Actually, there was never a mystery of the missing branch. The adroit and agile Jacinta took it without apology when her aunt's back was turned, and brought it home to her parents, for whom she had intended it all along. Ti Marto recalls that late afternoon:
That afternoon I had made an inspection of the land and around sunset I started home. I was almost there when a man came up to me and said, "Well, Ti Marto, I see that the miracle business is going well."
"What do you mean?" I said.
"Why, our Lady has just appeared again to your little ones and Abobora's girl. I tell you, Ti Marto, there is something special about your Jacinta. She wasn't with the other two at first, and it was only when they called her, that our Lady appeared."
To this I did not know what to say. I merely walked into my own yard to think it over. My wife was not there. I walked into the kitchen then and sat down. Then who should come in but Jacinta, looking gay as a bird, and she is carrying a branch, about so big, in her hands.
"Papa! Papa!" she said. "Our Lady appeared to us this afternoon at Valinhos."
Even while she was saying this I could smell a more beautiful essence than I can describe. I reached for the branch and said to Jacinta, "What is this?"
"It is the branch our Lady stood upon," she said.
I raised it to my face, but, strangely now, the smell of it was gone.
Moon, Mercury, and Venus are all in Virgo and conjunct and parallel each other. The significance is obvious. “Message from a Virgin Mother.” Venus, along with it’s female symbolism, is also about sweet smelling fragrance. In the above account, we hear of the sweet smelling branch Our Lady stood on. This phenomenon is known as the “Odor of Sanctity.” This is where a sweet smell emits from holy beings, as opposed to the foul and burning smells of evil beings (“skunk ape”). St. Gemma and St. Pio both also manifested the odor of sanctity.
Sun and Uranus are still in opposition. This is the only aspect the Sun makes. Remember: Uranus also represents thunder, such as the loud sound that immedietly precedes The Lady’s appearance. Uranus being aspected with the immortal Sun shows the connection between the two.

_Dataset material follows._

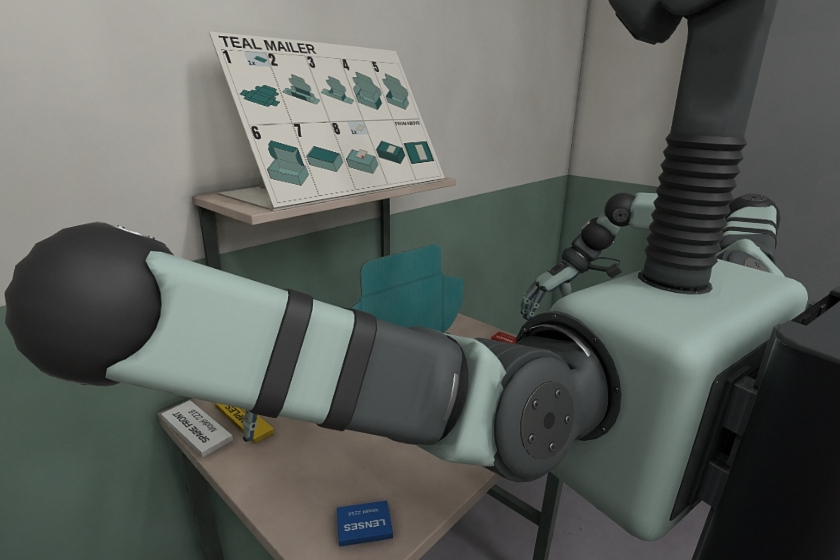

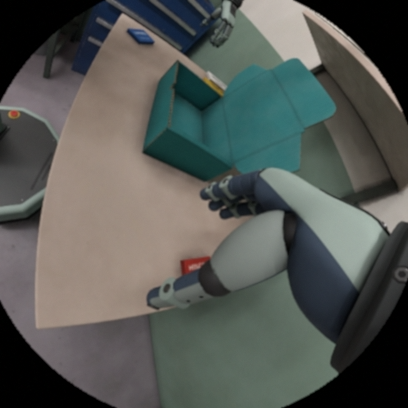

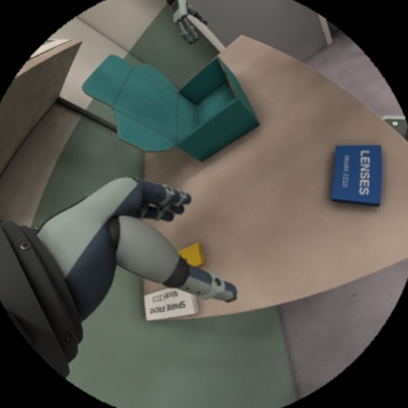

Here, Uranus makes tight aspects to the Ascendant axis, and sits on the Nodal axis.
CHIRON
Something I have not touched on is that Chiron is late in Pisces all through these apparitions. Pisces Chiron is a lack of faith in God and the divine. It is also a sense of feeling betrayed. This expresses The Lady’s message perfectly: Men do not believe in God and continue to betray and harm her and Jesus by sinning. Chiron is anaretic at 28-29 degrees through these apparitions. This means the faithlessness and sinfulness harming Jesus and Mary is coming into sharp focus. Fatima is showing a light on these wounds.
At Valinhos, Chiron is in opposition to Venus. It is about healing the wounds with a relations with The Lady. She asks to build a shrine, and make sacrifices for sinners. Chiron is in aspect to Venus at the first appearance, as well.